I am able to reason it through numerical methods e.g. finite differences. But what would be the physical explanation behind this?
 A: The Laplace equation $\Delta u=0$ describes equilibrium solutions (or time-independent, steady-state, or whatever terminology you prefer) to the heat equation $u_t = \Delta u$. And you wouldn't expect an equilibrium solution to have a “hotspot” (i.e., a local maximum) somewhere in the middle, would you?
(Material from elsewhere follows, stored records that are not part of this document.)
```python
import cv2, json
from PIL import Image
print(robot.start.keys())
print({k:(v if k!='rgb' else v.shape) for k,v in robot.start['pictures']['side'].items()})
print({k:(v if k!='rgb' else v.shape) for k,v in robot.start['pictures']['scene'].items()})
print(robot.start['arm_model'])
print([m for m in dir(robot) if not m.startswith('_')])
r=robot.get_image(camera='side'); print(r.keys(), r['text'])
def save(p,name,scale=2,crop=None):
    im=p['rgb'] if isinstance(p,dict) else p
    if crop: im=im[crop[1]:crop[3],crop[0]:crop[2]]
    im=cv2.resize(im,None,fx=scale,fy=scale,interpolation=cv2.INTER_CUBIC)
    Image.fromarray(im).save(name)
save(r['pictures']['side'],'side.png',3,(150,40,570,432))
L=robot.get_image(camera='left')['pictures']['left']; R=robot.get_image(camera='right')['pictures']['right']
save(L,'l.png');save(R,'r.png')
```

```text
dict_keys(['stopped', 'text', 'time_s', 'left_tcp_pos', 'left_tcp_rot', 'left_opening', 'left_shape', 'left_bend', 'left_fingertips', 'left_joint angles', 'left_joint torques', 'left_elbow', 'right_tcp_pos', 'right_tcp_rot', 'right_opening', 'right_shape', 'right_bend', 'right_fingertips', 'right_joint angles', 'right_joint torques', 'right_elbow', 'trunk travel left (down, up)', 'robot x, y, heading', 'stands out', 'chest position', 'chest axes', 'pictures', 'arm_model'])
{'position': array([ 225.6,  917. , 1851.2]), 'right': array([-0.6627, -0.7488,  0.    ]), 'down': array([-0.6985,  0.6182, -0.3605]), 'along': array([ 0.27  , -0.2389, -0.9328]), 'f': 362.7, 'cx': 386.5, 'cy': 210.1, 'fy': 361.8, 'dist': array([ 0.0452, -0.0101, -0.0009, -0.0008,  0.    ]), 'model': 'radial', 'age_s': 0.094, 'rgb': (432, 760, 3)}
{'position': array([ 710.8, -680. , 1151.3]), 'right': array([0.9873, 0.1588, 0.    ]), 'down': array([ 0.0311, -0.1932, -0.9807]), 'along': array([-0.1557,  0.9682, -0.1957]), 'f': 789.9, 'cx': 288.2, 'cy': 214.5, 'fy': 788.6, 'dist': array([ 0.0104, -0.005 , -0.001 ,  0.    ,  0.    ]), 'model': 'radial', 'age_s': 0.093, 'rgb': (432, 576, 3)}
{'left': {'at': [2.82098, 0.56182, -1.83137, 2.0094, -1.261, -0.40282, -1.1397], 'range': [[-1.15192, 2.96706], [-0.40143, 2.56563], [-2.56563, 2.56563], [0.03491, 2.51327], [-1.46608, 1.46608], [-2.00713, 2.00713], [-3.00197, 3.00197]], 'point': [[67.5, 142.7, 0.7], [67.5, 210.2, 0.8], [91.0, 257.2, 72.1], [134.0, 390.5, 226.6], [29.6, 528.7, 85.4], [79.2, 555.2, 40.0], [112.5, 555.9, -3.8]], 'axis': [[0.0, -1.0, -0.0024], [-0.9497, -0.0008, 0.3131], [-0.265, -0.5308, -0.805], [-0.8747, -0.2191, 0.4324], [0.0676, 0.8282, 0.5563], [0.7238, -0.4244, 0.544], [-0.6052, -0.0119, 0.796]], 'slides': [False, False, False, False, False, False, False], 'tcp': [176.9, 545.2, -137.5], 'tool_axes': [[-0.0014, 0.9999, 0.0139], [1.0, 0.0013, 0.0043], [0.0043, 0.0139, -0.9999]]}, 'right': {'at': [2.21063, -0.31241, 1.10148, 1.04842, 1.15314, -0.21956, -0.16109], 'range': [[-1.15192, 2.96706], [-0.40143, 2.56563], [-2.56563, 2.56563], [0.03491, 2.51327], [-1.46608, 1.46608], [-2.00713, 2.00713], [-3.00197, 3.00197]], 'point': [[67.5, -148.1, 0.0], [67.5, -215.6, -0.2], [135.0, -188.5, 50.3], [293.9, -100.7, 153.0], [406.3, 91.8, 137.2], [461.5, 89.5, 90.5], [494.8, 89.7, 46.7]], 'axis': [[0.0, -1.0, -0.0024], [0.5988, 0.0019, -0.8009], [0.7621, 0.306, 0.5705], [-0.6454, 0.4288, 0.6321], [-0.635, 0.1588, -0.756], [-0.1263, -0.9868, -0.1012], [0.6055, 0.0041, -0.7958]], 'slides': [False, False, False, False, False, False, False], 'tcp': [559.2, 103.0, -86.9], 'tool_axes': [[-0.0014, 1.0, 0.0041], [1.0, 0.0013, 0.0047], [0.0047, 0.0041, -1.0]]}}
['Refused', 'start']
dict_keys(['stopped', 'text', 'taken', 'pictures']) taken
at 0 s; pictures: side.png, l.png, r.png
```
That situation would not last, since heat wants to flow from hot to cool regions, to even out the temperature as much as possible.
A: 
What is the physical meaning of the Laplace operator?
A not too complicated road towards insight is to consider the well known Finite Difference
stencil at a uniform rectangular grid with spacing $h$.
$$
\frac{\partial^2 \phi}{\partial x^2} = \frac{(\phi_{i+1,j}-\phi_{i,j})/h-(\phi_{i,j}-\phi_{i-1,j})/h}{h} \\
\frac{\partial^2 \phi}{\partial y^2} = \frac{(\phi_{i,j+1}-\phi_{i,j})/h-(\phi_{i,j}-\phi_{i,j-1})/h}{h} \\
\frac{\partial^2 \phi}{\partial x^2} + \frac{\partial^2 \phi}{\partial y^2} = 0 \quad \Longrightarrow \\
\left(\phi_{i-1,j}-2\phi_{i,j}+\phi_{i+1,j}\right)+\left(\phi_{i,j-1}-2\phi_{i,j}+\phi_{i,j+1}\right) = 0
\\ \Longrightarrow \quad \phi_{i,j} = \frac{1}{4}\left(\phi_{i-1,j}+\phi_{i+1,j}+\phi_{i,j-1}+\phi_{i,j+1}\right)
$$
It is observed that any value of $\phi$ in the Laplace domain is the mean of its surrounding values.
Quite in general: the Laplace operator $\nabla^2$ is a mean value generator. This becomes even more obvious
if the function $\phi(x,y)$ is identified with a temperature distribution in a heat conducting medium, as
exemplified in the answer by Hans Lundmark.